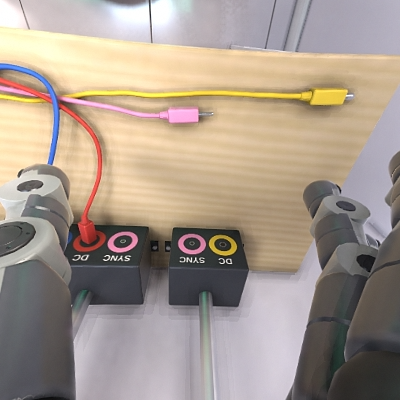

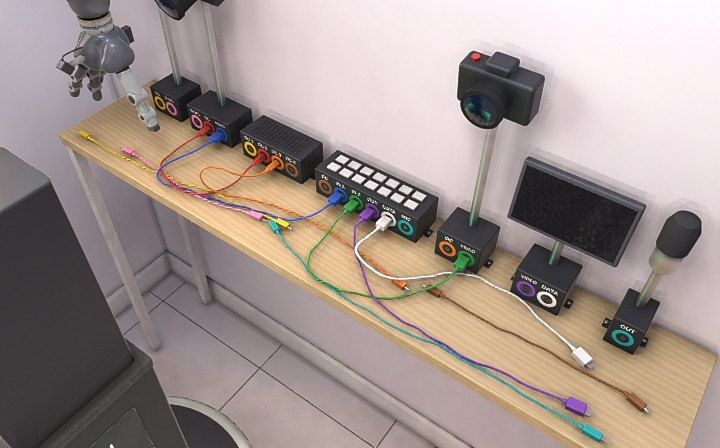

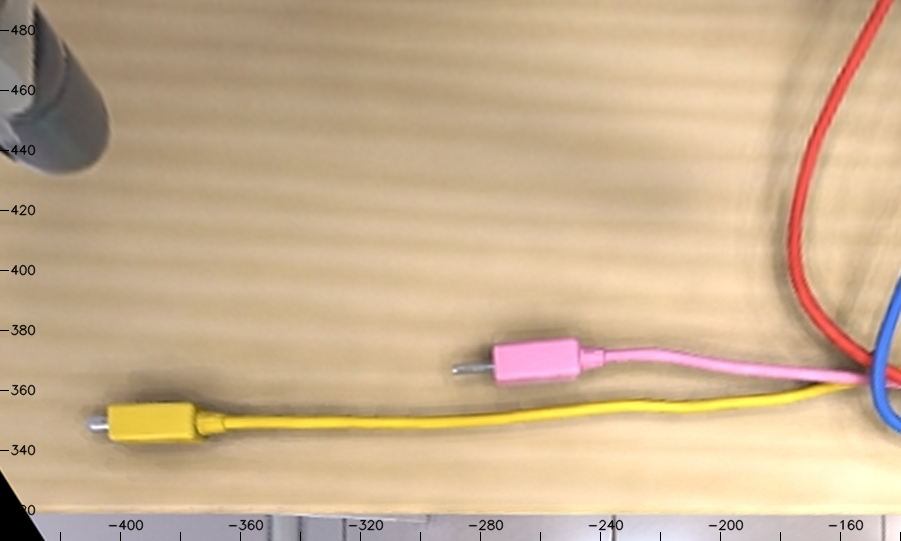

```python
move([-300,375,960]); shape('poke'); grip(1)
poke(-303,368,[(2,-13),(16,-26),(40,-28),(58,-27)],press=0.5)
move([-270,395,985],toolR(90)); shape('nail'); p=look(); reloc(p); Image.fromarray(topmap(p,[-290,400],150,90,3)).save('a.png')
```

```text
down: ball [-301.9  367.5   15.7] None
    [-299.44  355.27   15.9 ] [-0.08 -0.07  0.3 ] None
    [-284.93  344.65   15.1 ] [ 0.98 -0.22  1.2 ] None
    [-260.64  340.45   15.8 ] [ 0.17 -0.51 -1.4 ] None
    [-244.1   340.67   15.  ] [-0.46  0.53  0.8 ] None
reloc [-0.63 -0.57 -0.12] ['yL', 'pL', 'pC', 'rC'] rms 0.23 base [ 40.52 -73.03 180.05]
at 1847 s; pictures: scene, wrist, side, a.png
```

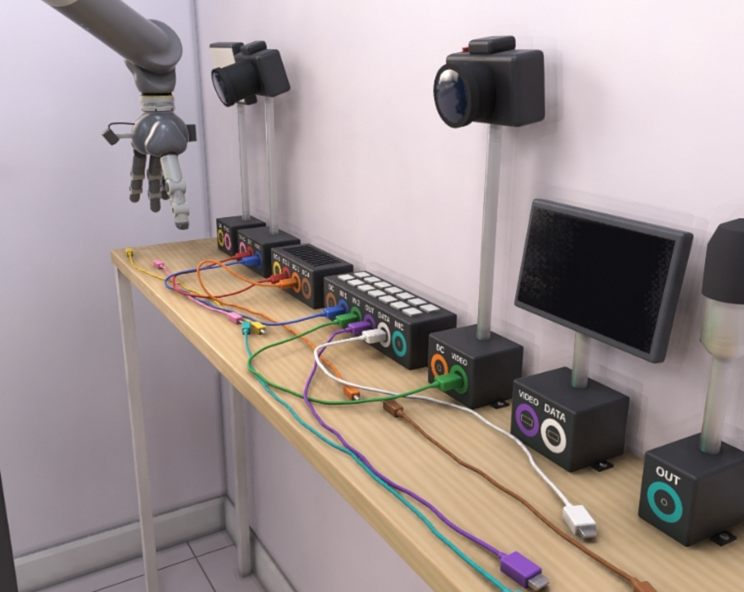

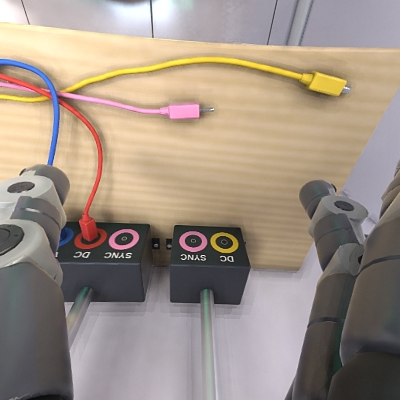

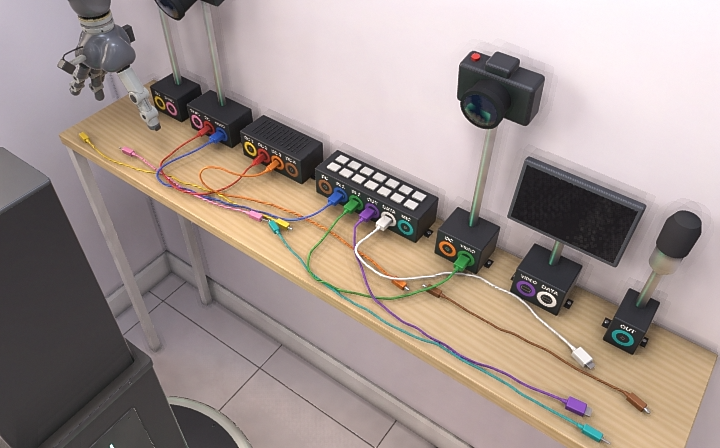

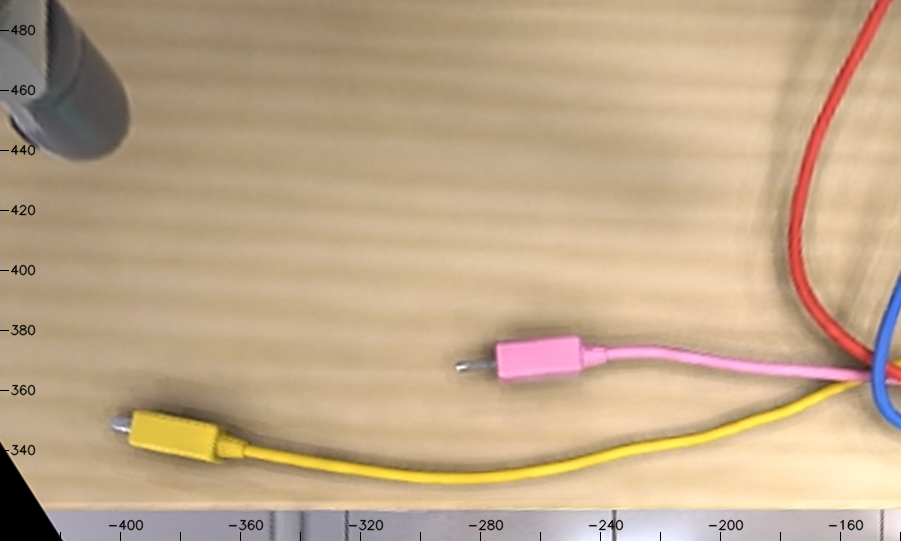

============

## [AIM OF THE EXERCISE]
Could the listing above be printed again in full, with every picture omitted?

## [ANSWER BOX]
```python
move([-300,375,960]); shape('poke'); grip(1)
poke(-303,368,[(2,-13),(16,-26),(40,-28),(58,-27)],press=0.5)
move([-270,395,985],toolR(90)); shape('nail'); p=look(); reloc(p); Image.fromarray(topmap(p,[-290,400],150,90,3)).save('a.png')
```

```text
down: ball [-301.9  367.5   15.7] None
    [-299.44  355.27   15.9 ] [-0.08 -0.07  0.3 ] None
    [-284.93  344.65   15.1 ] [ 0.98 -0.22  1.2 ] None
    [-260.64  340.45   15.8 ] [ 0.17 -0.51 -1.4 ] None
    [-244.1   340.67   15.  ] [-0.46  0.53  0.8 ] None
reloc [-0.63 -0.57 -0.12] ['yL', 'pL', 'pC', 'rC'] rms 0.23 base [ 40.52 -73.03 180.05]
at 1847 s; pictures: scene, wrist, side, a.png
```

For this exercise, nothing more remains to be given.